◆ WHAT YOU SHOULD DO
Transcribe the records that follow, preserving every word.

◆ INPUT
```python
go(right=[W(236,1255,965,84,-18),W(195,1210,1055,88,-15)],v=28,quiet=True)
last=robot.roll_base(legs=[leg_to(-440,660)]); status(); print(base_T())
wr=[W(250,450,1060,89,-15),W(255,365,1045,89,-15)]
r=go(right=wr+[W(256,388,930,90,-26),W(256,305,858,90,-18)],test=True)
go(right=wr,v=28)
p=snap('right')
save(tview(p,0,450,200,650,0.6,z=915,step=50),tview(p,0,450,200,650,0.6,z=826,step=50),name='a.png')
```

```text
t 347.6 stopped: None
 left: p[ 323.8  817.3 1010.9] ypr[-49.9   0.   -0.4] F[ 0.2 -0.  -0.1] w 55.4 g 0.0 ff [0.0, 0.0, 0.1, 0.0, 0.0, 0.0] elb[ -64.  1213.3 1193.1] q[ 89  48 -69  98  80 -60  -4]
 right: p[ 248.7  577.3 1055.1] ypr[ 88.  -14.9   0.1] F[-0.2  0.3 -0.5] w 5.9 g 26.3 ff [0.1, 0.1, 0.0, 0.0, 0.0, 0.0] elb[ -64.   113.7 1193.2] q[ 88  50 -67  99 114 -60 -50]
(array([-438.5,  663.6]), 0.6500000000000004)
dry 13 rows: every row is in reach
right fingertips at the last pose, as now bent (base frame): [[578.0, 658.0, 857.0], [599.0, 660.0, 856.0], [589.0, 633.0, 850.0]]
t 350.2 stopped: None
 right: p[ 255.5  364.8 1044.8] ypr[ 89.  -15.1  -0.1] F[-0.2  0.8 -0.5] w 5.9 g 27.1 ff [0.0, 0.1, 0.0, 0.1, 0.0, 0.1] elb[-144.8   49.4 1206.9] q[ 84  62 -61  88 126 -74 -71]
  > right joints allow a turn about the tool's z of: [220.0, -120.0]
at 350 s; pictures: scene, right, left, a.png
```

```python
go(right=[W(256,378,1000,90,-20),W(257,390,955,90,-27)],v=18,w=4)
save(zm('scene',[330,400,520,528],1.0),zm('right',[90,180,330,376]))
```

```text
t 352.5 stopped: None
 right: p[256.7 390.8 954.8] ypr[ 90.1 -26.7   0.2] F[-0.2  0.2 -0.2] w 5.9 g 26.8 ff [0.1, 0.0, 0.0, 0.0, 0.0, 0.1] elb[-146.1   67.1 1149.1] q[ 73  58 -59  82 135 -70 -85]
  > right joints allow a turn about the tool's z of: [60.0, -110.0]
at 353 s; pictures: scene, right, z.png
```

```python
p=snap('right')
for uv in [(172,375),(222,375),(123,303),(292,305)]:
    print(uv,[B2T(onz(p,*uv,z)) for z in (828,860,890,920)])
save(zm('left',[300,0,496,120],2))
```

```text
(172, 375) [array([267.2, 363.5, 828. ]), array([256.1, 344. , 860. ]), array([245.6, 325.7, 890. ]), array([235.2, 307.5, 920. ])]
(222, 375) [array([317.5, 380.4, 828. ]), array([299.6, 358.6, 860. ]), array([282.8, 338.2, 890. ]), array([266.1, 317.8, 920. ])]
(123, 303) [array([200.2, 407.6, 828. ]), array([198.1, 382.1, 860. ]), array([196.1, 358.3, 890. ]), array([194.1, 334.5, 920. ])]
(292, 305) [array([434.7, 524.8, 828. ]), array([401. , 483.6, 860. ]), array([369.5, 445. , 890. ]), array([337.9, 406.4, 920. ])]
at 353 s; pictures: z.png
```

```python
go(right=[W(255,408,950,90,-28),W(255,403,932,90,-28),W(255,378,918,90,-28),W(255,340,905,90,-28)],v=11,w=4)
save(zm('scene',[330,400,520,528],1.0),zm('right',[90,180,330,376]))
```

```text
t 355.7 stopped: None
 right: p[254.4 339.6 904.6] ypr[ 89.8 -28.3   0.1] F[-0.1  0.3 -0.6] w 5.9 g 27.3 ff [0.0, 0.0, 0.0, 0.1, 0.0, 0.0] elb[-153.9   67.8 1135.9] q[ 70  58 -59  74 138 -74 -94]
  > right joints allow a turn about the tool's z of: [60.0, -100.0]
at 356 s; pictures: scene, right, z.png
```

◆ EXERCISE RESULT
```python
go(right=[W(236,1255,965,84,-18),W(195,1210,1055,88,-15)],v=28,quiet=True)
last=robot.roll_base(legs=[leg_to(-440,660)]); status(); print(base_T())
wr=[W(250,450,1060,89,-15),W(255,365,1045,89,-15)]
r=go(right=wr+[W(256,388,930,90,-26),W(256,305,858,90,-18)],test=True)
go(right=wr,v=28)
p=snap('right')
save(tview(p,0,450,200,650,0.6,z=915,step=50),tview(p,0,450,200,650,0.6,z=826,step=50),name='a.png')
```

```text
t 347.6 stopped: None
 left: p[ 323.8  817.3 1010.9] ypr[-49.9   0.   -0.4] F[ 0.2 -0.  -0.1] w 55.4 g 0.0 ff [0.0, 0.0, 0.1, 0.0, 0.0, 0.0] elb[ -64.  1213.3 1193.1] q[ 89  48 -69  98  80 -60  -4]
 right: p[ 248.7  577.3 1055.1] ypr[ 88.  -14.9   0.1] F[-0.2  0.3 -0.5] w 5.9 g 26.3 ff [0.1, 0.1, 0.0, 0.0, 0.0, 0.0] elb[ -64.   113.7 1193.2] q[ 88  50 -67  99 114 -60 -50]
(array([-438.5,  663.6]), 0.6500000000000004)
dry 13 rows: every row is in reach
right fingertips at the last pose, as now bent (base frame): [[578.0, 658.0, 857.0], [599.0, 660.0, 856.0], [589.0, 633.0, 850.0]]
t 350.2 stopped: None
 right: p[ 255.5  364.8 1044.8] ypr[ 89.  -15.1  -0.1] F[-0.2  0.8 -0.5] w 5.9 g 27.1 ff [0.0, 0.1, 0.0, 0.1, 0.0, 0.1] elb[-144.8   49.4 1206.9] q[ 84  62 -61  88 126 -74 -71]
  > right joints allow a turn about the tool's z of: [220.0, -120.0]
at 350 s; pictures: scene, right, left, a.png
```

```python
go(right=[W(256,378,1000,90,-20),W(257,390,955,90,-27)],v=18,w=4)
save(zm('scene',[330,400,520,528],1.0),zm('right',[90,180,330,376]))
```

```text
t 352.5 stopped: None
 right: p[256.7 390.8 954.8] ypr[ 90.1 -26.7   0.2] F[-0.2  0.2 -0.2] w 5.9 g 26.8 ff [0.1, 0.0, 0.0, 0.0, 0.0, 0.1] elb[-146.1   67.1 1149.1] q[ 73  58 -59  82 135 -70 -85]
  > right joints allow a turn about the tool's z of: [60.0, -110.0]
at 353 s; pictures: scene, right, z.png
```

```python
p=snap('right')
for uv in [(172,375),(222,375),(123,303),(292,305)]:
    print(uv,[B2T(onz(p,*uv,z)) for z in (828,860,890,920)])
save(zm('left',[300,0,496,120],2))
```

```text
(172, 375) [array([267.2, 363.5, 828. ]), array([256.1, 344. , 860. ]), array([245.6, 325.7, 890. ]), array([235.2, 307.5, 920. ])]
(222, 375) [array([317.5, 380.4, 828. ]), array([299.6, 358.6, 860. ]), array([282.8, 338.2, 890. ]), array([266.1, 317.8, 920. ])]
(123, 303) [array([200.2, 407.6, 828. ]), array([198.1, 382.1, 860. ]), array([196.1, 358.3, 890. ]), array([194.1, 334.5, 920. ])]
(292, 305) [array([434.7, 524.8, 828. ]), array([401. , 483.6, 860. ]), array([369.5, 445. , 890. ]), array([337.9, 406.4, 920. ])]
at 353 s; pictures: z.png
```

```python
go(right=[W(255,408,950,90,-28),W(255,403,932,90,-28),W(255,378,918,90,-28),W(255,340,905,90,-28)],v=11,w=4)
save(zm('scene',[330,400,520,528],1.0),zm('right',[90,180,330,376]))
```

```text
t 355.7 stopped: None
 right: p[254.4 339.6 904.6] ypr[ 89.8 -28.3   0.1] F[-0.1  0.3 -0.6] w 5.9 g 27.3 ff [0.0, 0.0, 0.0, 0.1, 0.0, 0.0] elb[-153.9   67.8 1135.9] q[ 70  58 -59  74 138 -74 -94]
  > right joints allow a turn about the tool's z of: [60.0, -100.0]
at 356 s; pictures: scene, right, z.png
```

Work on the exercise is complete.